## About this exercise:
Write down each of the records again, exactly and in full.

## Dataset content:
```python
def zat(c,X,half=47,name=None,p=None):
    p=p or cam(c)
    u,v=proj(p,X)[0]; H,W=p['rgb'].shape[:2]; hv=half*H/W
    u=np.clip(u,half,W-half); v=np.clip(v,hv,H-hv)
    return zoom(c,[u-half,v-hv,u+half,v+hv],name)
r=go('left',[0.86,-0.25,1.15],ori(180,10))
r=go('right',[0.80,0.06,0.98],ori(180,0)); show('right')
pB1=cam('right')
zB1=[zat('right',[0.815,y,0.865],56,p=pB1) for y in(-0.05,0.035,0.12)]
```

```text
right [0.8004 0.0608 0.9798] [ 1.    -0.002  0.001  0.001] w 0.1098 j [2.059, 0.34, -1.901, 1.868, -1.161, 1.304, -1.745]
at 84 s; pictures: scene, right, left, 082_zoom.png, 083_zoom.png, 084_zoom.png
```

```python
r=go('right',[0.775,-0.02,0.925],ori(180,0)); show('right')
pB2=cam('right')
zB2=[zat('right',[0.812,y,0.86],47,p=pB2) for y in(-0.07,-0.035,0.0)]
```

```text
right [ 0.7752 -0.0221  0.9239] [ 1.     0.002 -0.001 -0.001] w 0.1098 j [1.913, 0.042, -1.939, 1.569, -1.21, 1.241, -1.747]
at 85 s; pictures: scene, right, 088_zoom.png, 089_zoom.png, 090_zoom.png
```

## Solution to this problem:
```python
def zat(c,X,half=47,name=None,p=None):
    p=p or cam(c)
    u,v=proj(p,X)[0]; H,W=p['rgb'].shape[:2]; hv=half*H/W
    u=np.clip(u,half,W-half); v=np.clip(v,hv,H-hv)
    return zoom(c,[u-half,v-hv,u+half,v+hv],name)
r=go('left',[0.86,-0.25,1.15],ori(180,10))
r=go('right',[0.80,0.06,0.98],ori(180,0)); show('right')
pB1=cam('right')
zB1=[zat('right',[0.815,y,0.865],56,p=pB1) for y in(-0.05,0.035,0.12)]
```

```text
right [0.8004 0.0608 0.9798] [ 1.    -0.002  0.001  0.001] w 0.1098 j [2.059, 0.34, -1.901, 1.868, -1.161, 1.304, -1.745]
at 84 s; pictures: scene, right, left, 082_zoom.png, 083_zoom.png, 084_zoom.png
```

```python
r=go('right',[0.775,-0.02,0.925],ori(180,0)); show('right')
pB2=cam('right')
zB2=[zat('right',[0.812,y,0.86],47,p=pB2) for y in(-0.07,-0.035,0.0)]
```

```text
right [ 0.7752 -0.0221  0.9239] [ 1.     0.002 -0.001 -0.001] w 0.1098 j [1.913, 0.042, -1.939, 1.569, -1.21, 1.241, -1.747]
at 85 s; pictures: scene, right, 088_zoom.png, 089_zoom.png, 090_zoom.png
```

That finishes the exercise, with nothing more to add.